"Hush," Dilsey said. "He aint gwine do nothin to her.
I aint gwine let him."
"But on Sunday morning, in my own house," Mrs Compson said. "When I've tried so hard to raise them christians.
Let me find the right key, Jason," she said. She put her hand on his arm.
Then she began to struggle with him, but he flung her aside with a motion of his elbow and looked around at her for a moment, his eyes cold and harried, then he turned to the door again and the unwieldy keys.
"Hush," Dilsey said. "You, Jason!"
"Something terrible has happened," Mrs Compson said, wailing again. "I know it has. You, Jason," she said, grasping at him again. "He wont even let me find the key to a room in my own house!"
"Now, now," Dilsey said. "Whut kin happen?
I right here.
I aint gwine let him hurt her.
Quentin," she said, raising her voice, "dont you be skeered, honey, I'se right here."
The door opened, swung inward.
He stood in it for a moment, hiding the room, then he stepped aside.
"Go in," he said in a thick, light voice.
They went in.
It was not a girl's room.
It was not anybody's room, and the faint scent of cheap cosmetics and the few feminine objects and the other evidences of crude and hopeless efforts to feminise it but added to its anonymity, giving it that dead and stereotyped transience of rooms in assignation houses.
The bed had not been disturbed.
On the floor lay a soiled undergarment of cheap silk a little too pink, from a half open bureau drawer dangled a single stocking.
The window was open.
A pear tree grew there, close against the house.
It was in bloom and the branches scraped and rasped against the house and the myriad air, driving in the window, brought into the room the forlorn scent of the blossoms.
"Dar now," Dilsey said. "Didn't I told you she all right?"

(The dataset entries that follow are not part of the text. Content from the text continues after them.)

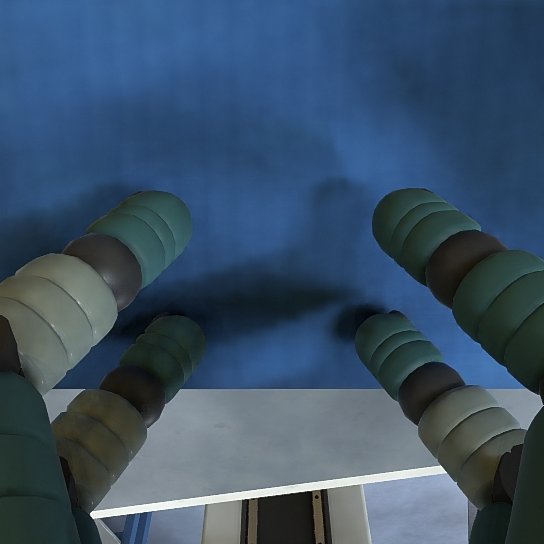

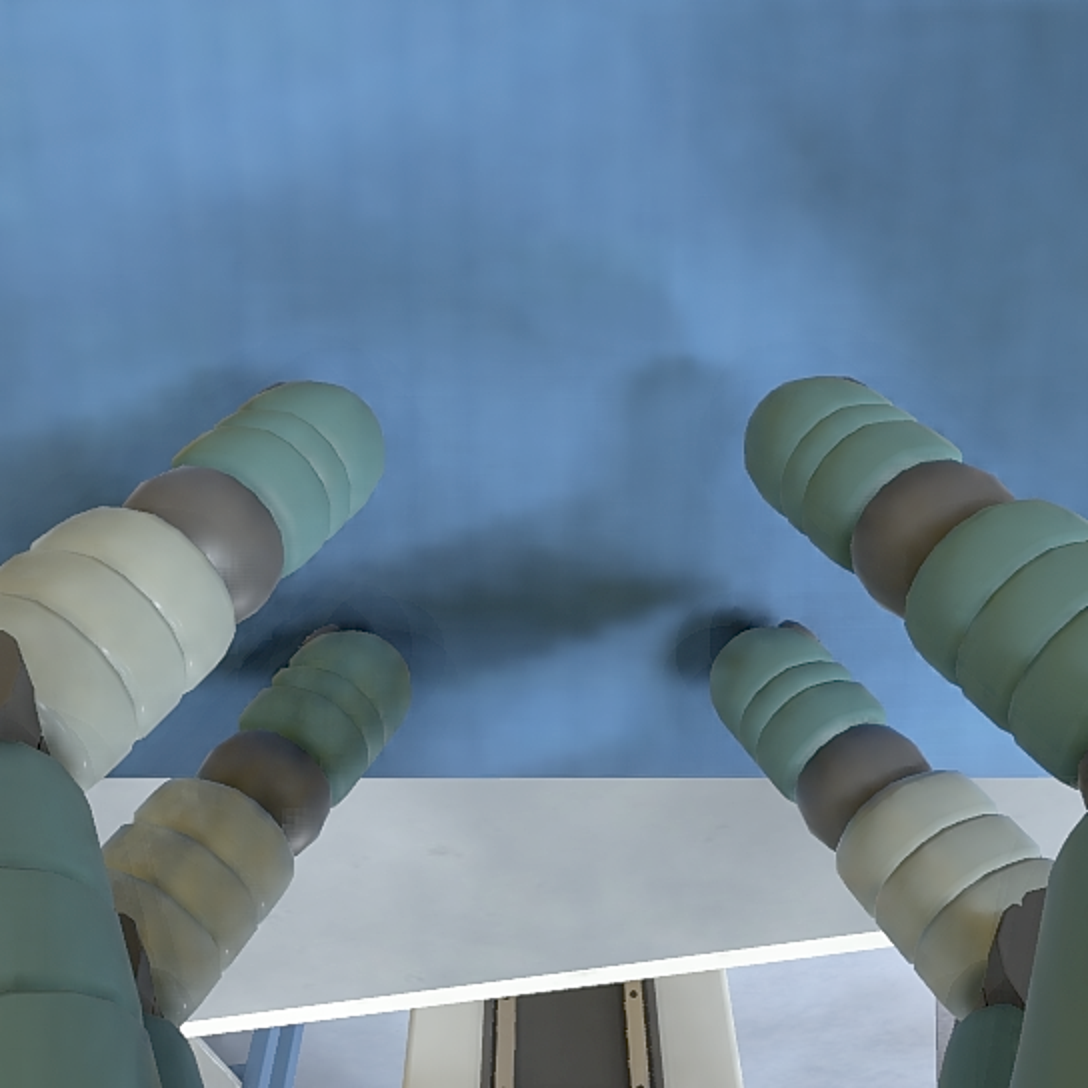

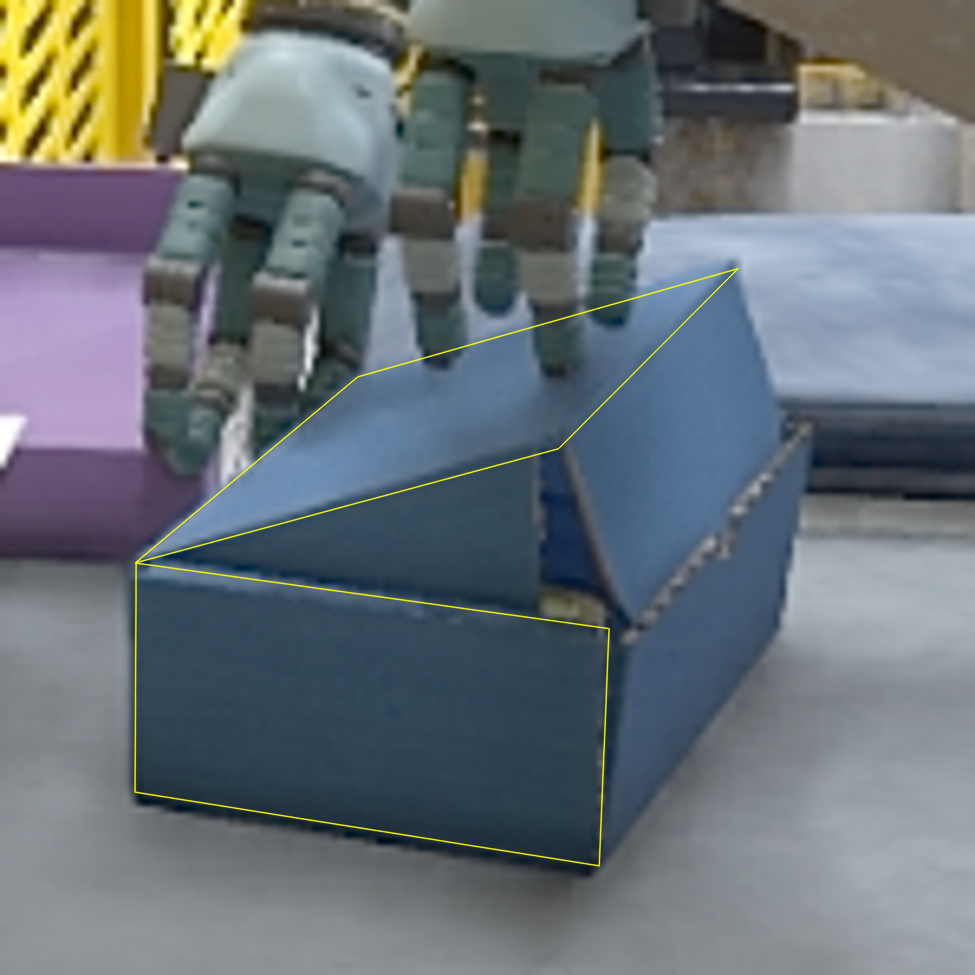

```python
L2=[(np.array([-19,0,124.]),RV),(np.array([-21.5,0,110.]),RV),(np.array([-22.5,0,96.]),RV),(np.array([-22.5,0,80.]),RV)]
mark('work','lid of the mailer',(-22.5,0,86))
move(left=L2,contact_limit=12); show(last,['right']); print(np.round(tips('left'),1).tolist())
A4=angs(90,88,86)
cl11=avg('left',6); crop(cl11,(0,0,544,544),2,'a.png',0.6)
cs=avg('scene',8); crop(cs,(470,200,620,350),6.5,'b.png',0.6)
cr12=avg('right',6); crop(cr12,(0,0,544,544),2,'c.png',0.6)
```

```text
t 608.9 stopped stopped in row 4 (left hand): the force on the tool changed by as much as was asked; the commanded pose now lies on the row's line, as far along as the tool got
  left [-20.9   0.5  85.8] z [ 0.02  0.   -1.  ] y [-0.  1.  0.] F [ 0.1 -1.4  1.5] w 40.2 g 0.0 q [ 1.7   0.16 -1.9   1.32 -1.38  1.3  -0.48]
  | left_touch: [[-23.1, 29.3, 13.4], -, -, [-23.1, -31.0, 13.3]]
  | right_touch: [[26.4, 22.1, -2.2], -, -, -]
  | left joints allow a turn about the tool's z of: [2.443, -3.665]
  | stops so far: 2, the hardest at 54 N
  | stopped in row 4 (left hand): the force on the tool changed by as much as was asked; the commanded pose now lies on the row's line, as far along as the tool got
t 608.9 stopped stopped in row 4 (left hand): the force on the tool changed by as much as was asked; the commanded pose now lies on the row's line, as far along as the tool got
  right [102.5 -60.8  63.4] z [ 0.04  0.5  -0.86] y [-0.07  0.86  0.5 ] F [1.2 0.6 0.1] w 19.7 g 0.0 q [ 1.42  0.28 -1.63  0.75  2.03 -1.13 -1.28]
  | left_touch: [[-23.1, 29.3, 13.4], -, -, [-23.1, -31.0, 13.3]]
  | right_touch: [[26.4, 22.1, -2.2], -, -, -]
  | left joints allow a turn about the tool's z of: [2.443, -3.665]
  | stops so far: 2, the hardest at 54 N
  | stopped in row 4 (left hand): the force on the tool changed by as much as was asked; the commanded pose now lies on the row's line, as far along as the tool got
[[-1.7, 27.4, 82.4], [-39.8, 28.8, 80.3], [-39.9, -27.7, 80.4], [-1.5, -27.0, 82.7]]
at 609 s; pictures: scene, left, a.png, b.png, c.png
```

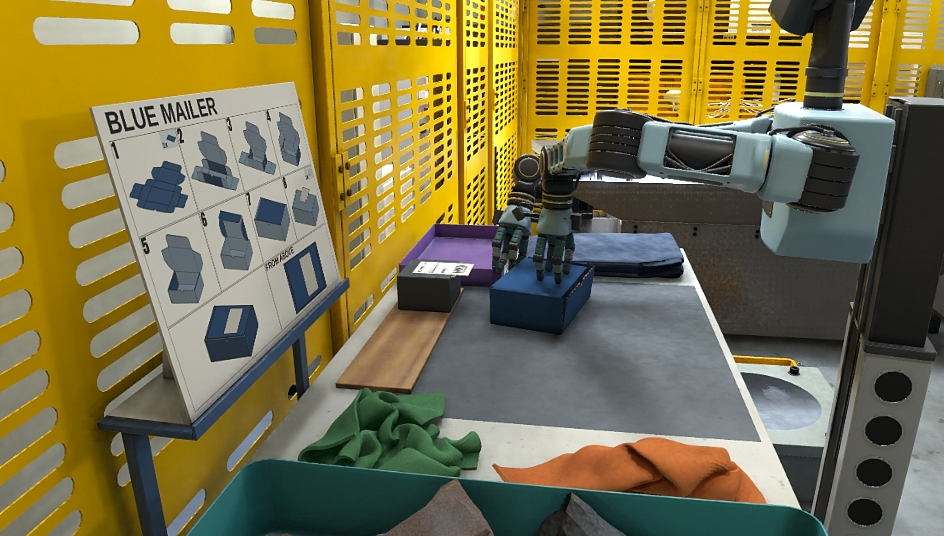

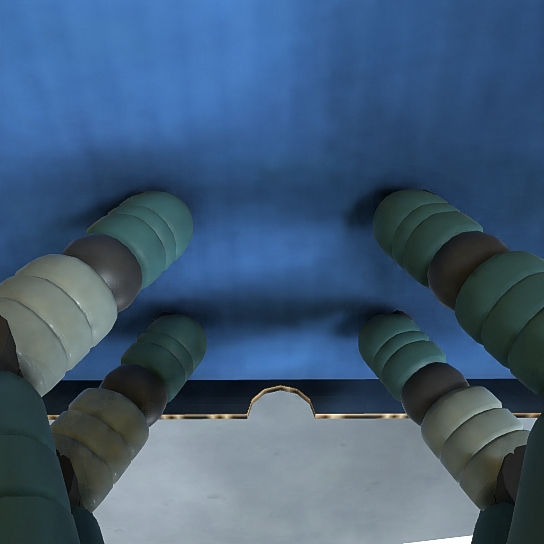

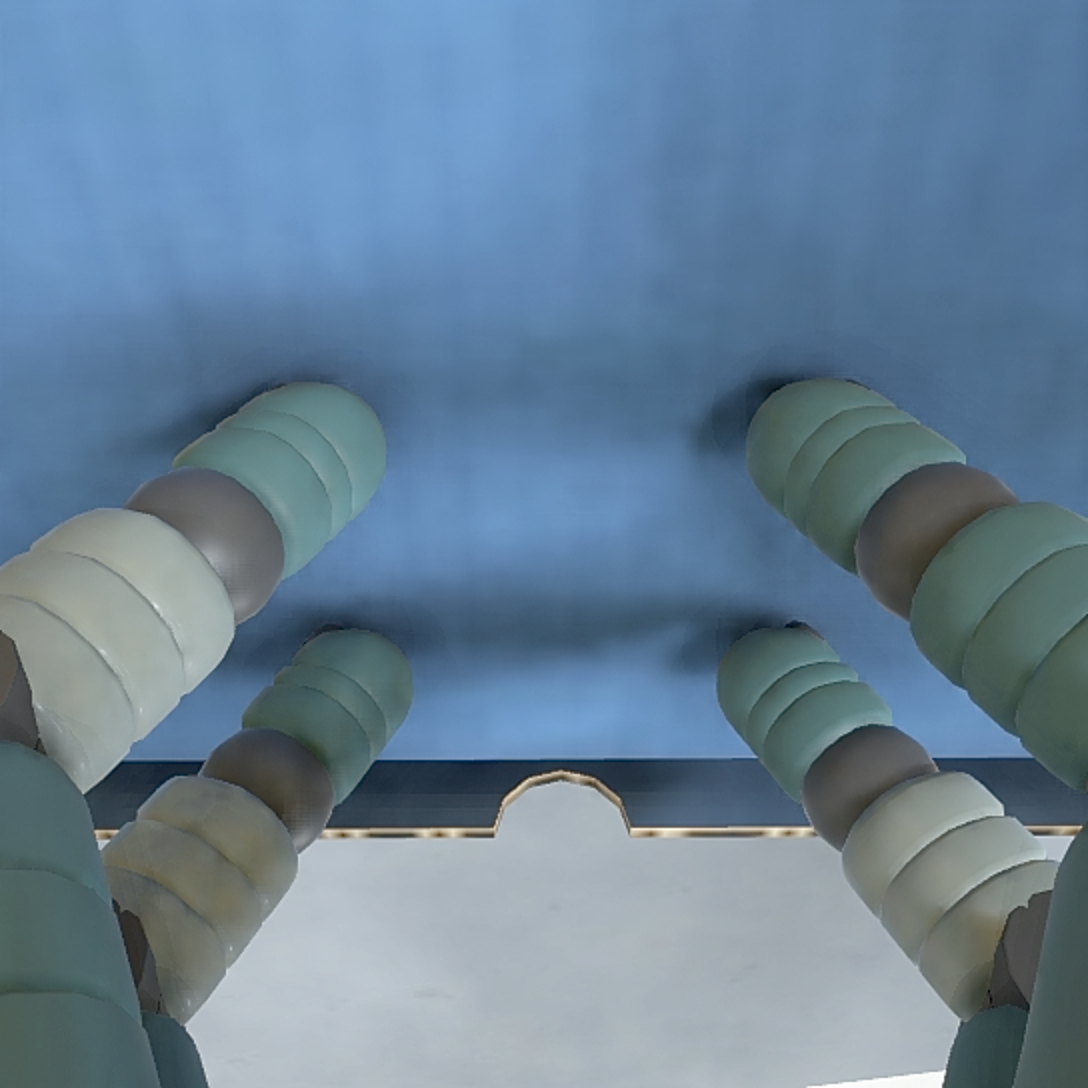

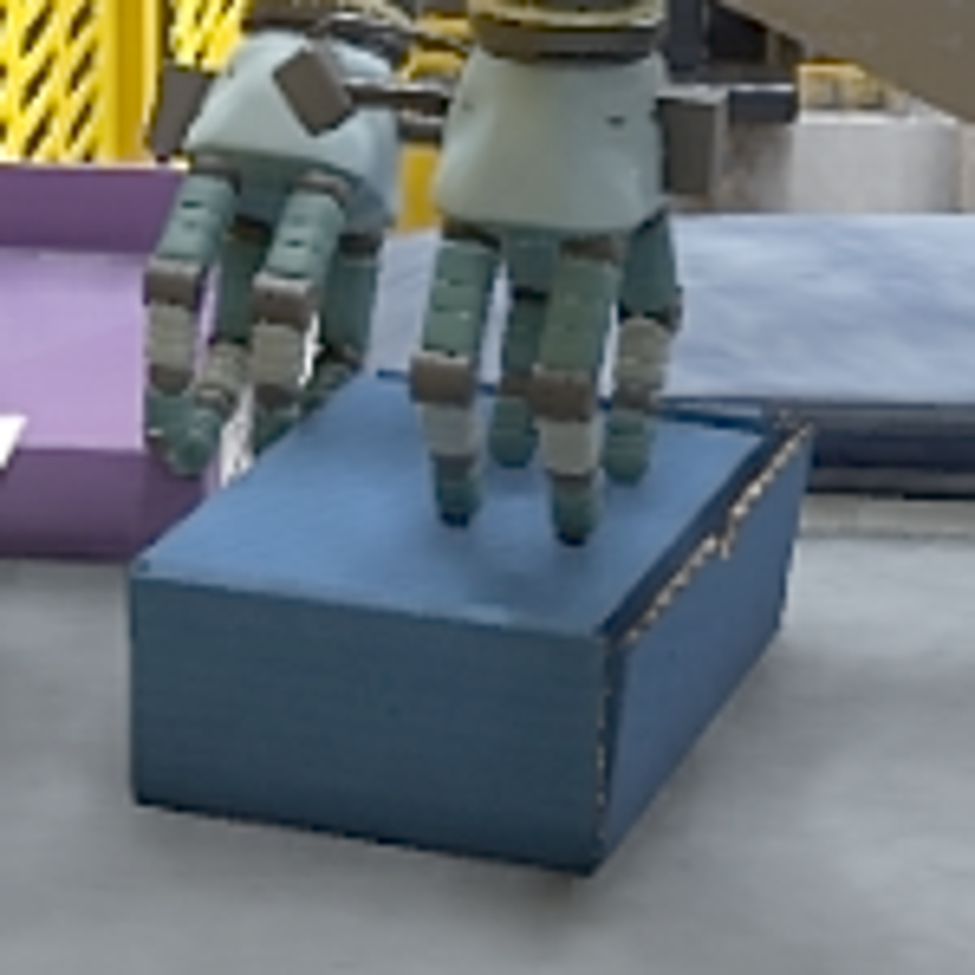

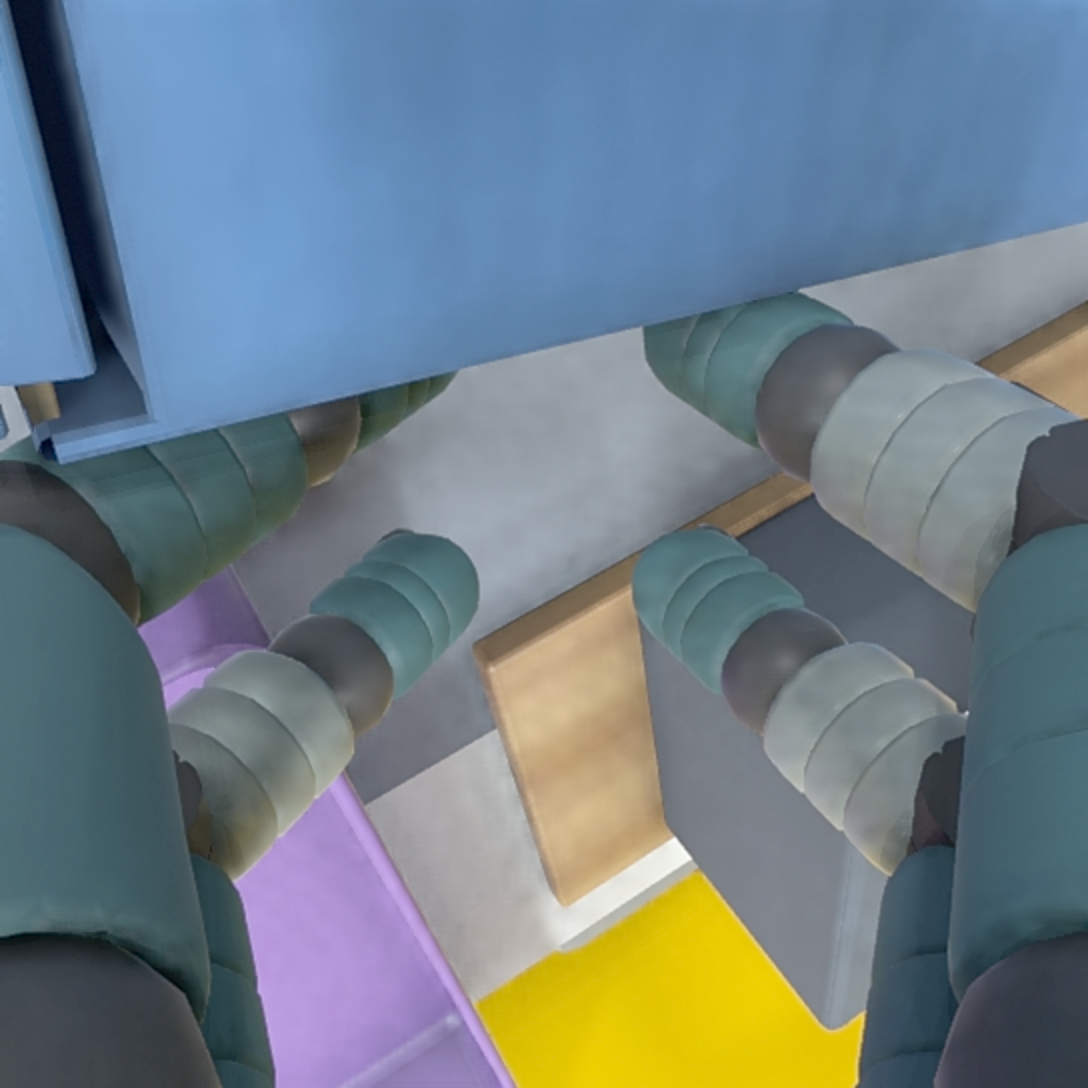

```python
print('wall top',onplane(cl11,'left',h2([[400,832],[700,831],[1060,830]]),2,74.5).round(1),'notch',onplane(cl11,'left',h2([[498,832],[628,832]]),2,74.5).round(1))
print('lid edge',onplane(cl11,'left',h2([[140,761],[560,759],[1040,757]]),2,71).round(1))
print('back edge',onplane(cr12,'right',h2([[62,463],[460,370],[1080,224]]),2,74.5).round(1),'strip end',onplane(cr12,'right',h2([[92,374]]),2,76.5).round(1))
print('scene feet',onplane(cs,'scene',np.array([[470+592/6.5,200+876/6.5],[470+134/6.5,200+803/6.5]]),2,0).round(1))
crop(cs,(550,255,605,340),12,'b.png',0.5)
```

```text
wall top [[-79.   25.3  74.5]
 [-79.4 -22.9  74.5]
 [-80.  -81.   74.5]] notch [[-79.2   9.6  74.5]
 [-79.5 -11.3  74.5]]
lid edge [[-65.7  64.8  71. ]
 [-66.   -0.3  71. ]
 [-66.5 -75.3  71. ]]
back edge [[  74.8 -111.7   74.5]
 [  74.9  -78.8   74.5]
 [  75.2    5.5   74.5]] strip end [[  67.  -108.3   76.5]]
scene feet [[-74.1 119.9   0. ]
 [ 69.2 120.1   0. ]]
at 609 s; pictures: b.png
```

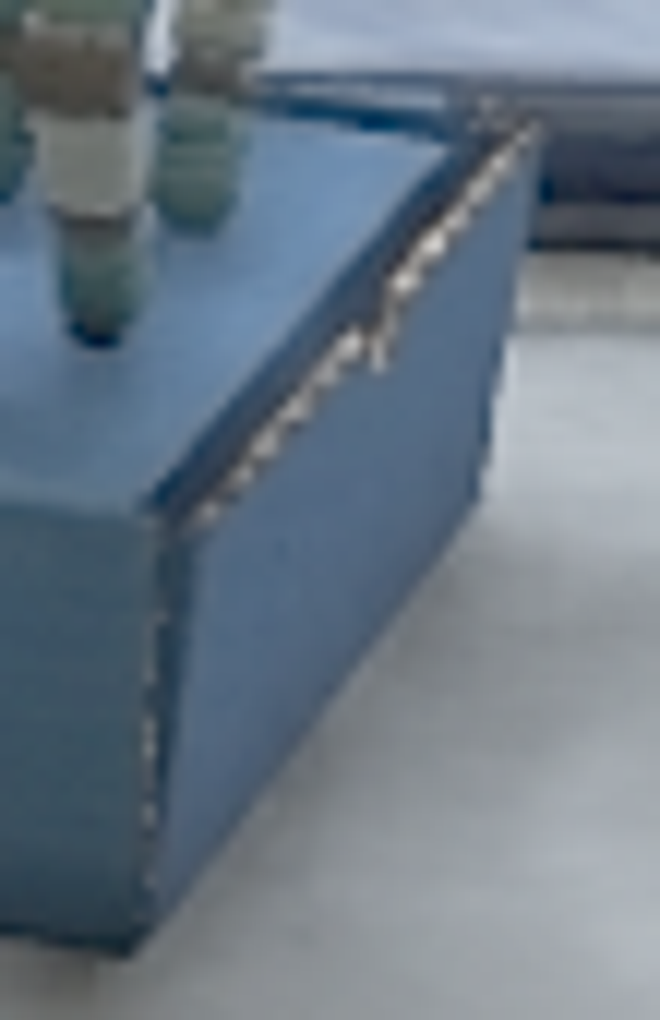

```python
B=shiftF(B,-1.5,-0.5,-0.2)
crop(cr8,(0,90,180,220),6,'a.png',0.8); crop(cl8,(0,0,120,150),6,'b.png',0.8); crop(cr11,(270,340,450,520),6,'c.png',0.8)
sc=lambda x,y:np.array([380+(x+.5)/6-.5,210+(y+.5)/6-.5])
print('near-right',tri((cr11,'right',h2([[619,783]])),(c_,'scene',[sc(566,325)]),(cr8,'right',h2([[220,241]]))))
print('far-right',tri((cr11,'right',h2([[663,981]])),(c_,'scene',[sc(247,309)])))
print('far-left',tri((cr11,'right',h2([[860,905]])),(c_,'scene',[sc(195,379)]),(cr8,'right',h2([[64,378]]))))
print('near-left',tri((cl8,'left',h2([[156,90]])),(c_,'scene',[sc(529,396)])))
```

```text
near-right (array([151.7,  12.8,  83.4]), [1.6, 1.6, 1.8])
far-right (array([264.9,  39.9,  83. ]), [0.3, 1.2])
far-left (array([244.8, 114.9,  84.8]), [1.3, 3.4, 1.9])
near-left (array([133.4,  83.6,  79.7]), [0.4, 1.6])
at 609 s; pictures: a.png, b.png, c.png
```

"All right?" Mrs Compson said.
Dilsey followed her into the room and touched her.
"You come on and lay down, now," she said. "I find her in ten minutes."
Mrs Compson shook her off.
"Find the note," she said. "Quentin left a note when he did it."
"All right," Dilsey said. "I'll find hit.
You come on to yo room, now."
"I knew the minute they named her Quentin this would happen," Mrs Compson said.
She went to the bureau and began to turn over the scattered objects there--scent bottles, a box of powder, a chewed pencil, a pair of scissors with one broken blade lying upon a darned scarf dusted with powder and stained with rouge. "Find the note," she said.
"I is," Dilsey said. "You come on, now.
Me and Jason'll find hit.
You come on to yo room."
"Jason," Mrs Compson said. "Where is he?" She went to the door. Dilsey followed her on down the hall, to another door.
It was closed. "Jason," she called through the door.
There was no answer.
She tried the knob, then she called him again.
But there was still no answer, for he was hurling things backward out of the closet, garments, shoes, a suitcase.
Then he emerged carrying a sawn section of tongue-and-groove planking and laid it down and entered the closet again and emerged with a metal box.
He set it on the bed and stood looking at the broken lock while he dug a keyring from his pocket and selected a key, and for a time longer he stood with the selected key in his hand, looking at the broken lock. Then he put the keys back in his pocket and carefully tilted the contents of the box out upon the bed.
Still carefully he sorted the papers, taking them up one at a time and shaking them.
Then he upended the box and shook it too and slowly replaced the papers and stood again, looking at the broken lock, with the box in his hands and his head bent.
Outside the window he heard some jaybirds swirl shrieking past and away, their cries whipping away along the wind, and an automobile passed somewhere and died away also.
His mother spoke his name again beyond the door, but he didn't move.
He heard Dilsey lead her away up the hall, and then a door closed.
Then he replaced the box in the closet and flung the garments back into it and went down stairs to the telephone.
While he stood there with the receiver to his ear waiting Dilsey came down the stairs.
She looked at him, without stopping, and went on.